Cross Roads of Confusion
“R-E-S-P-E-C-T find out what it means to me…..” Aretha Franklin
A word that has so much meaning, and yet people just don’t understand, so let’s define it shall we?
re·spect (r -sp kt )
1) To feel or show deferential regard for; esteem.
2) To avoid violation of or interference with: respect the speed limit.
3) To relate or refer to; concern.
Okay, so now it has been defined….Now if I sit here and evaluate many of the friendships and people in my life, do they respect me? Better yet, let us take this one step further and ask… Do I respect them?
I believe I do. I treat people in my life well, if I can help I do it willingly, if I can listen, I do, if I see that they are hurting, I try and help, and if I have found out I have offended, I do my best to reconcile…. So now what? Why am I up so dang late thinking about this word…..Perhaps because I have heard all my life, “To get respect, you must earn respect.” Well if that is true… then what the heck happened?!?
I have very wonderful friends that truly respect me, and my choices, and if I disagreed—well they would “respect” that, and we would still be friends. Then, there are others who are completely disrespectful, who have no regards for my feelings, or for me at all…. So what happened there? I still give them respect, and yet nothing, nada, kaput! I get stung every time, and yet I still return…because some part of me wants to believe that the goodness in “them” will eventually see the true hurt that is caused, and will be respectful in return.

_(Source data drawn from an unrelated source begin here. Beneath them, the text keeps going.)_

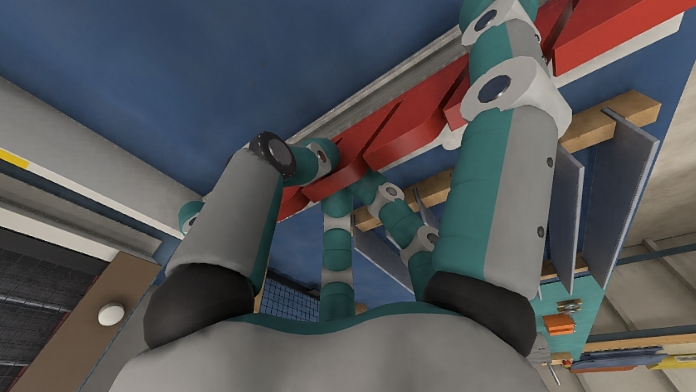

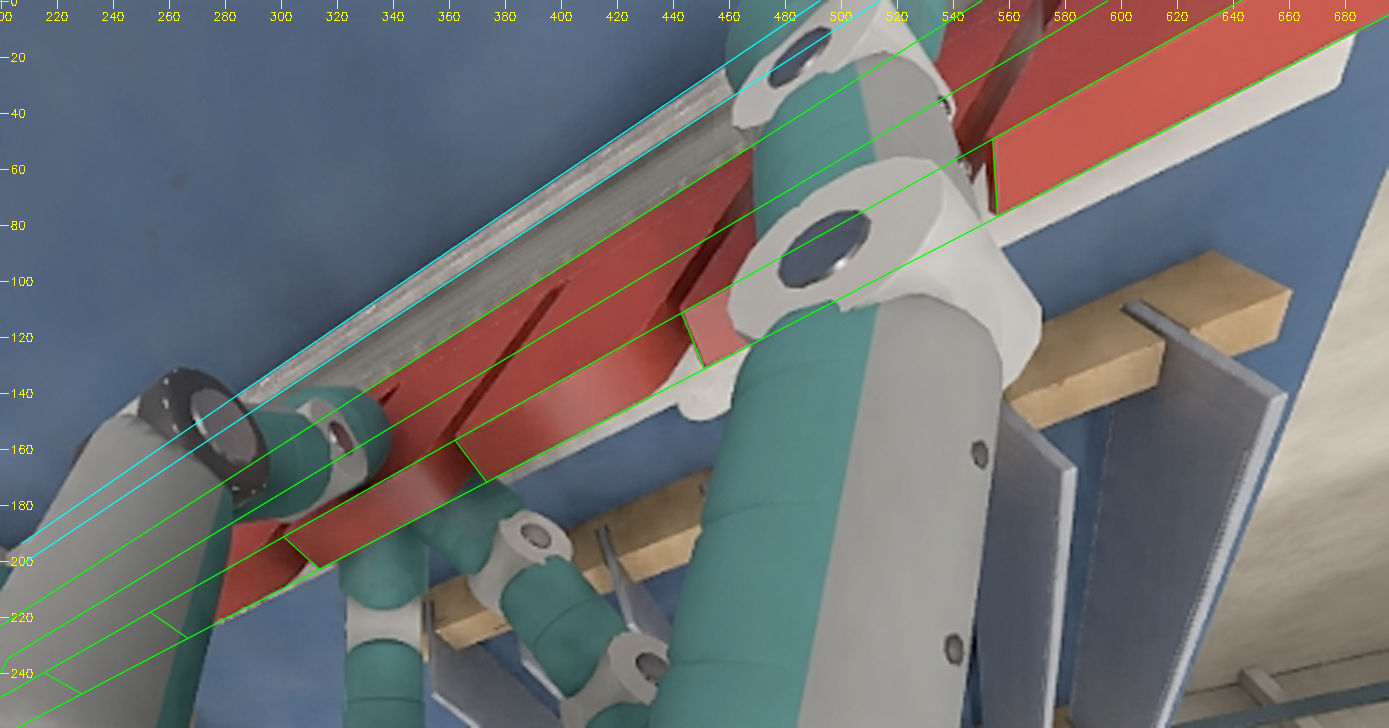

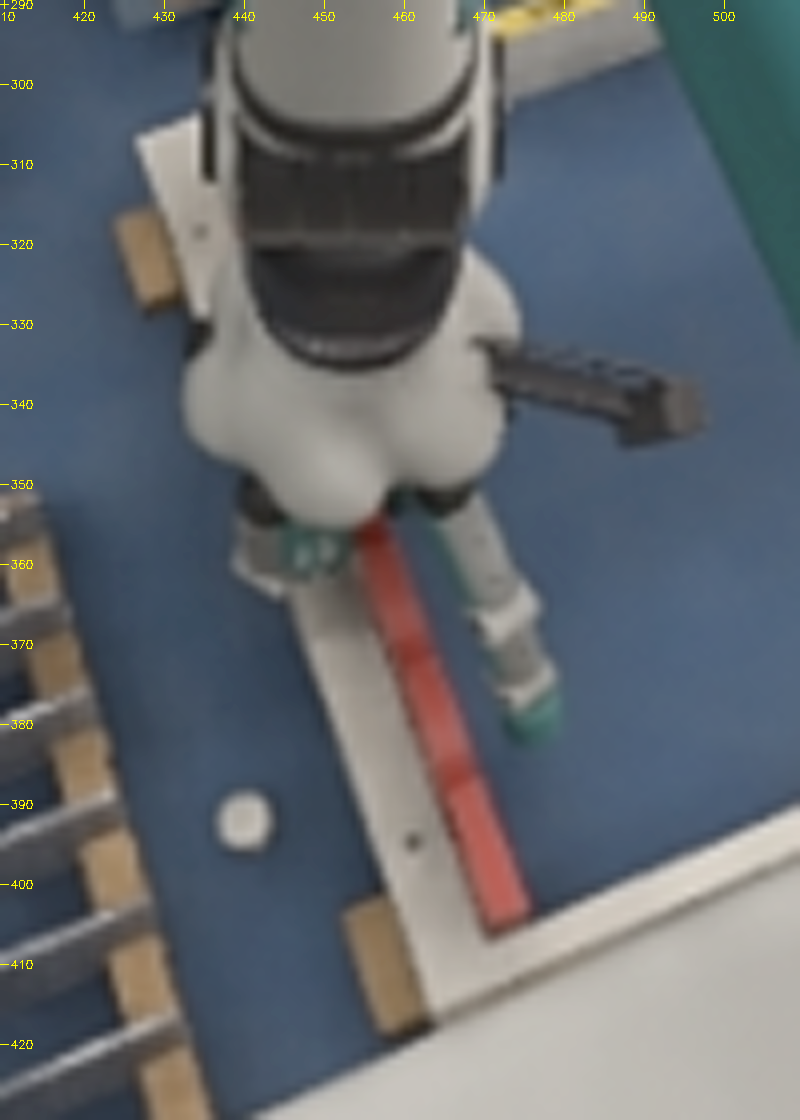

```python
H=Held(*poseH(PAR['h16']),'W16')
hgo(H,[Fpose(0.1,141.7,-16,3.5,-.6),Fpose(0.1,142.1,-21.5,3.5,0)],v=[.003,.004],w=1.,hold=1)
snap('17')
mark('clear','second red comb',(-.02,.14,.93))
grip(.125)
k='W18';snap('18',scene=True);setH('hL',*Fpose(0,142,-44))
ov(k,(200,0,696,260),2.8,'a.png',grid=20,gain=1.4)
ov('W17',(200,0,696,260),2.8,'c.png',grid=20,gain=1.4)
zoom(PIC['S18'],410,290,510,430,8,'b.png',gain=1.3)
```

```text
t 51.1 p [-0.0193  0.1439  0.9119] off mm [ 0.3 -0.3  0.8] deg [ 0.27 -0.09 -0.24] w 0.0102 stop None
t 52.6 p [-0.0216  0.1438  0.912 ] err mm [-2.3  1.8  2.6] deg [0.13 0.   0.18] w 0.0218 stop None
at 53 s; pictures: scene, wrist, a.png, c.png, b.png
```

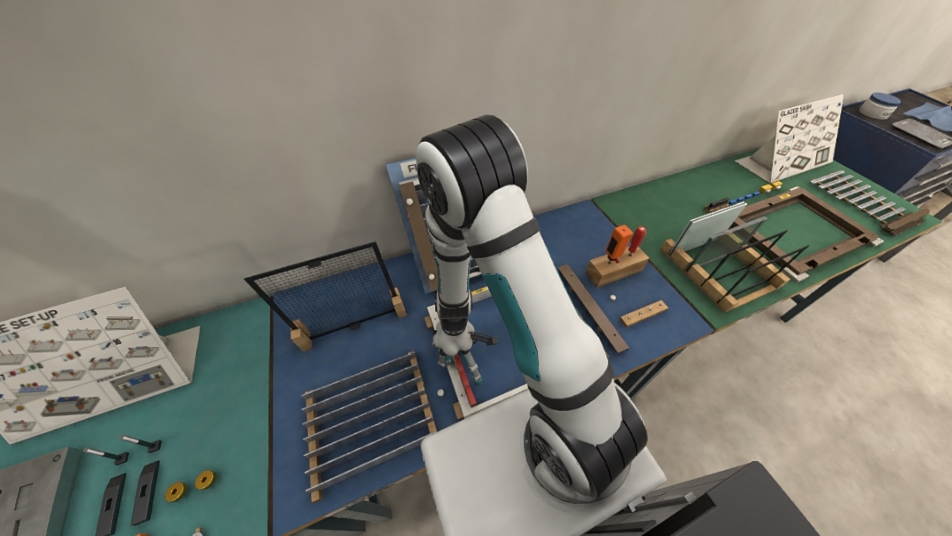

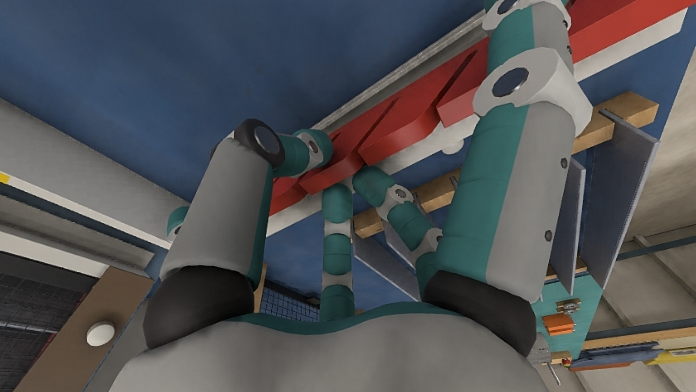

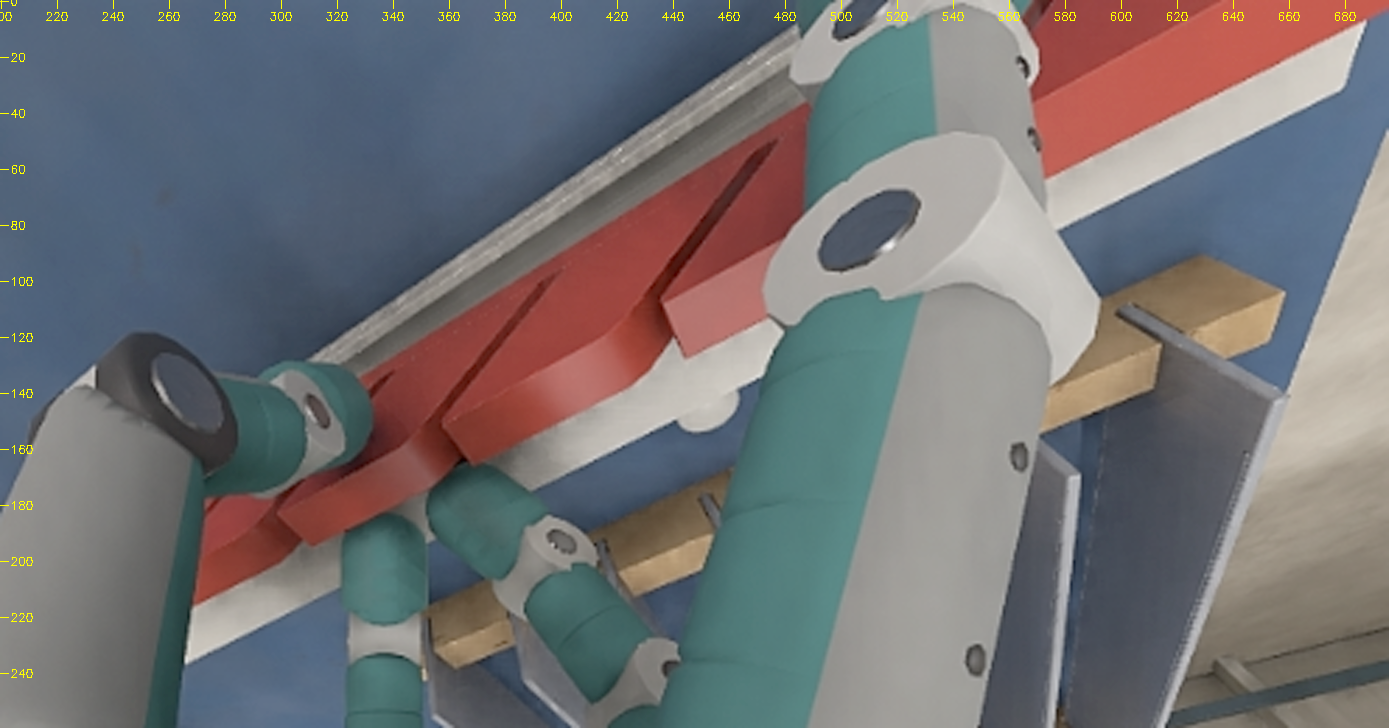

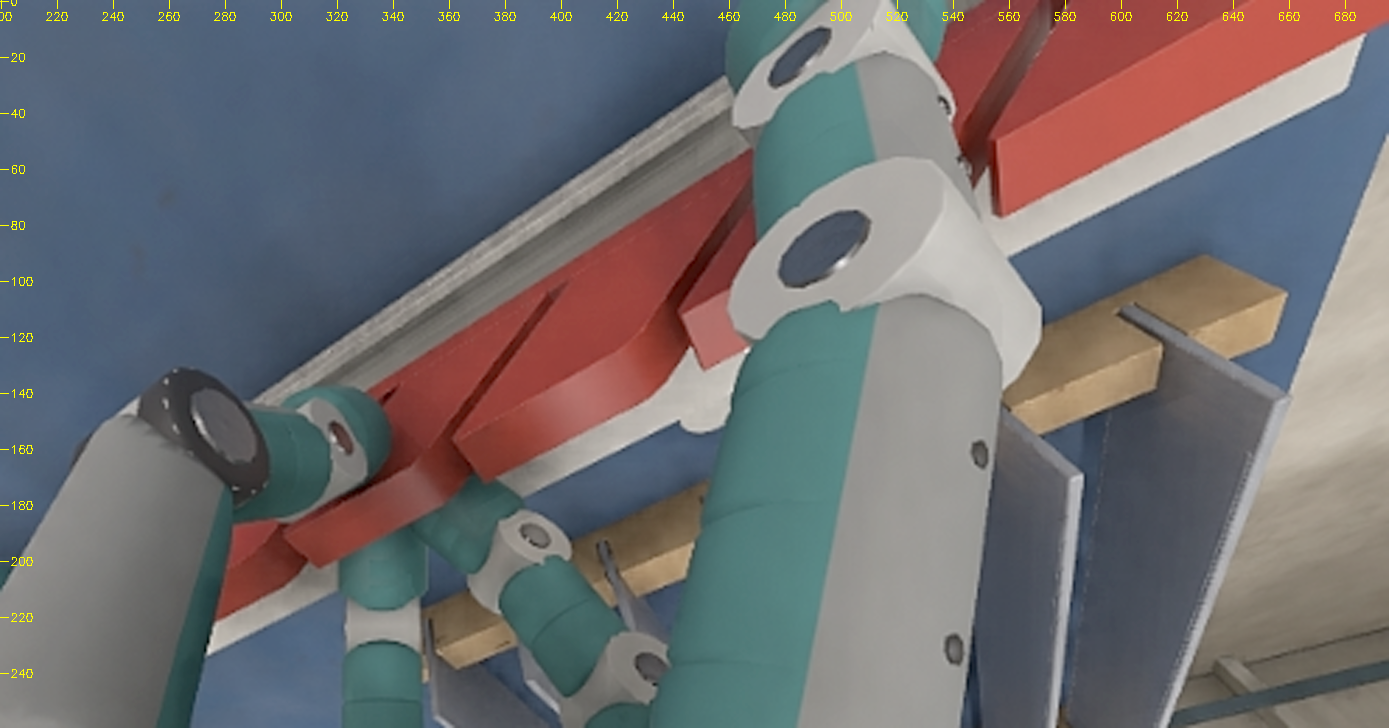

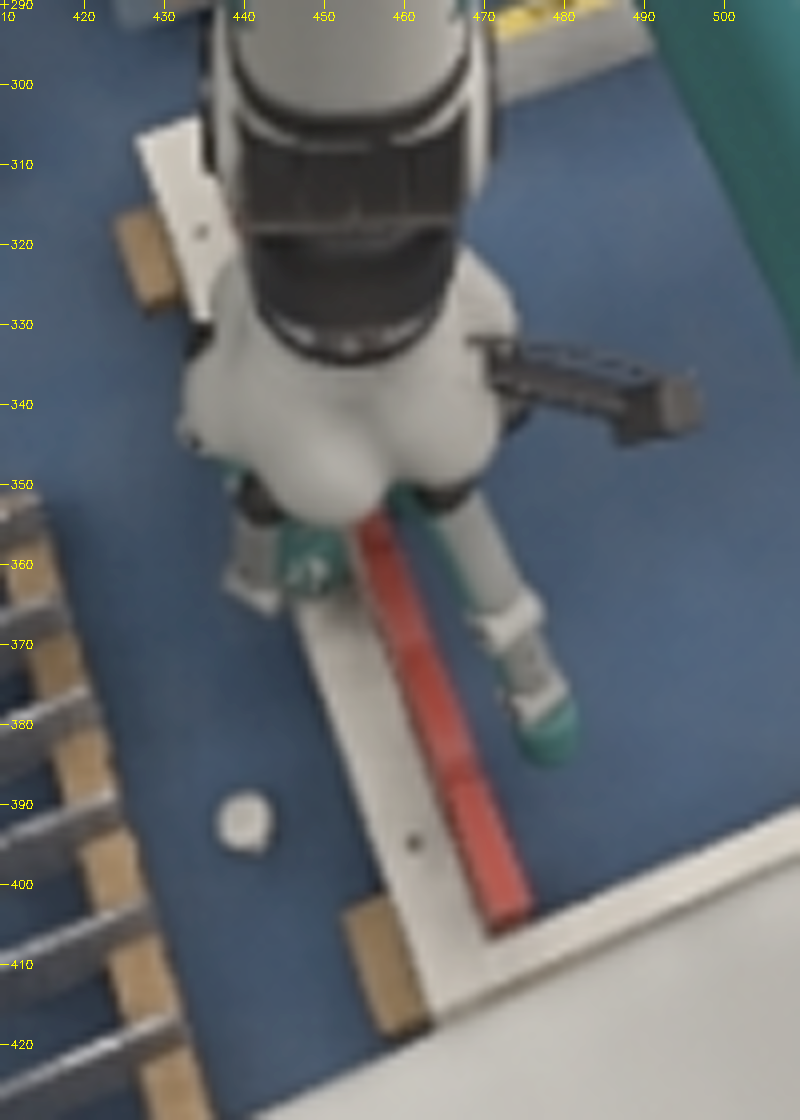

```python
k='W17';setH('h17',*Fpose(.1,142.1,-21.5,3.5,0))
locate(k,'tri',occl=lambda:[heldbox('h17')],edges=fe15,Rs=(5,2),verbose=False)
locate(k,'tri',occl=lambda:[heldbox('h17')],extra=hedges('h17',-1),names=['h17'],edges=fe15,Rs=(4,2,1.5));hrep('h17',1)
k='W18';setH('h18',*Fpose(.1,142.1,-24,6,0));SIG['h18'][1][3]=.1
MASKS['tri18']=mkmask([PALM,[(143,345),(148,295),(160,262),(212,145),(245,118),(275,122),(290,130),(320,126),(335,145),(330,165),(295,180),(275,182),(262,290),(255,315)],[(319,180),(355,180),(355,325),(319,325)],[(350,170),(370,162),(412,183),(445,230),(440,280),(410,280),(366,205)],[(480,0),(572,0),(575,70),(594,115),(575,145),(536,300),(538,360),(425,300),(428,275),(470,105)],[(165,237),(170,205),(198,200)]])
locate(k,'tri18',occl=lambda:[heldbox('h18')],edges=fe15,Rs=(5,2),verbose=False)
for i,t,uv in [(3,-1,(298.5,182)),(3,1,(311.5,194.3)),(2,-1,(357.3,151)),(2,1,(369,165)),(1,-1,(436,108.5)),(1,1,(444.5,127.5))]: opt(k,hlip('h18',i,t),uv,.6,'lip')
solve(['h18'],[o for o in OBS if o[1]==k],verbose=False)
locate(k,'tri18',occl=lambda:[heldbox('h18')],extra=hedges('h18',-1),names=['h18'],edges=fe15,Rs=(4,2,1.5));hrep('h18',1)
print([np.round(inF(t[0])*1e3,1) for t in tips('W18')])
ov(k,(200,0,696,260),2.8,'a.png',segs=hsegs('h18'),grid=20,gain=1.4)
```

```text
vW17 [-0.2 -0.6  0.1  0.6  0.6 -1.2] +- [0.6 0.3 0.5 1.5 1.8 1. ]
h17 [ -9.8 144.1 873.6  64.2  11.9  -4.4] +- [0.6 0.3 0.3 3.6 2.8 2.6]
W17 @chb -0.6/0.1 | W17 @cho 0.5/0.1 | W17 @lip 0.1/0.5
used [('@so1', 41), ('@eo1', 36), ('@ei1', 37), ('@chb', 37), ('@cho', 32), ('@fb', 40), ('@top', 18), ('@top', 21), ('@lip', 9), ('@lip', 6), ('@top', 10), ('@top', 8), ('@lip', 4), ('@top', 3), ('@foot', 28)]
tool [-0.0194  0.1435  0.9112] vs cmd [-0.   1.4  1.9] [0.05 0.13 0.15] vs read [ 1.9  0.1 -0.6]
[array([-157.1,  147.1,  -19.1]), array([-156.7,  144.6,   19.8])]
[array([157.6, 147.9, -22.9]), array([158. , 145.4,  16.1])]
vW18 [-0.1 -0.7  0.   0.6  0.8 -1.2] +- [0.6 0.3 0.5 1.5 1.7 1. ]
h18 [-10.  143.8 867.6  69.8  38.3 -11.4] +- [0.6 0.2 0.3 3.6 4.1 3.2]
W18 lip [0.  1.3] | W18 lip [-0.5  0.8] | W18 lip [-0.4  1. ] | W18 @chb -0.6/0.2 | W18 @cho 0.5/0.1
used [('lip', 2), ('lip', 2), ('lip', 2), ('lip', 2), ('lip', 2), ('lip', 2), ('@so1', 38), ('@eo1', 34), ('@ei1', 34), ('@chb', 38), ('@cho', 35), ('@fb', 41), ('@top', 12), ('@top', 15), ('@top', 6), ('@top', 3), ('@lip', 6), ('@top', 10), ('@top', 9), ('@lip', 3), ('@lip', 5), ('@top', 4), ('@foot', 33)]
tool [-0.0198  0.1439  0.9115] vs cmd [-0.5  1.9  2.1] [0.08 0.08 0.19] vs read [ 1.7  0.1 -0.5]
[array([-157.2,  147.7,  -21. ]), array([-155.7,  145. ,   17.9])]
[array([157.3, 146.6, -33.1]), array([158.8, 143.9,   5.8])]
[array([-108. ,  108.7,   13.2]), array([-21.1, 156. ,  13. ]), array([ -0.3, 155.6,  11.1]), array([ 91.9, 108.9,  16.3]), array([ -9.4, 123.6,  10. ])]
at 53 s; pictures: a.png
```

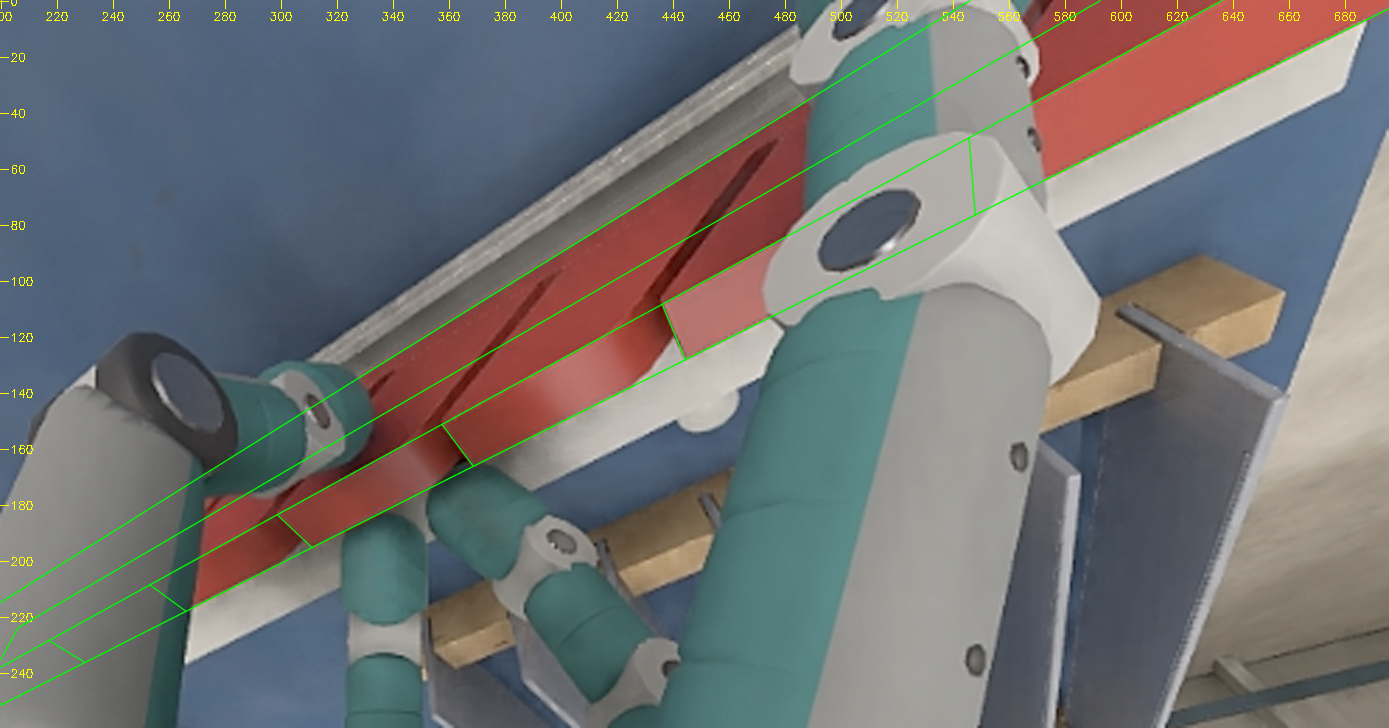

It is so wrong of me to feel this way, to give means to give without ever expecting in return…. I have always believed that, so why in this do I feel so betrayed? What I would like, is to look them in the eye and scream “SCREW YOU!” I will never do that, because as quickly as that emotion comes, I feel conviction of my past disrespectful nature…..
Emotions come in to play in my life more than people think… and with this issue of respect… lah dee dah… here comes the tidal wave of “how do you feel about this?” Here is where things get screwy…. For nearly 5 years I put my emotions away, at the “appropriate time” and guess what? That “appropriate time” well that never really came… So, about 7 months ago I made a commitment to myself to try and feel the emotions I feel there… because that is apart of who I am, and what I want to be.
If I am upset, well dangit! I will be upset, and if I am hurt… I will feel that hurt! This has been a lot easier said than done, and there are times when I fight that old mentality of hiding everything away. There is a great line that I hear over and over in my head when people say I take things too personally… “Whah, what does that mean? If anything, things should begin by being personal…..” from a lady who has lost her passion, and is discovering it again, taking it personal is a choice that I have made. I want to know that if I am hurt by you, that I am confident enough in myself to experience that emotion-and be open enough to share it with you…. Knowing that you may not “respect” what I say in the end……
Emotions, respect, honesty, love, acceptance, honor, loyalty, and I could go on and on. These things go hand-in-hand.
So tell me, if you have been disrespected, do you ever ask yourself “Was I perhaps disrespectful first?” Then what happens….. and if you were respectful, and were disrespected….. what then? This is one of those times I wish I could just stick my hole in the ground dangit!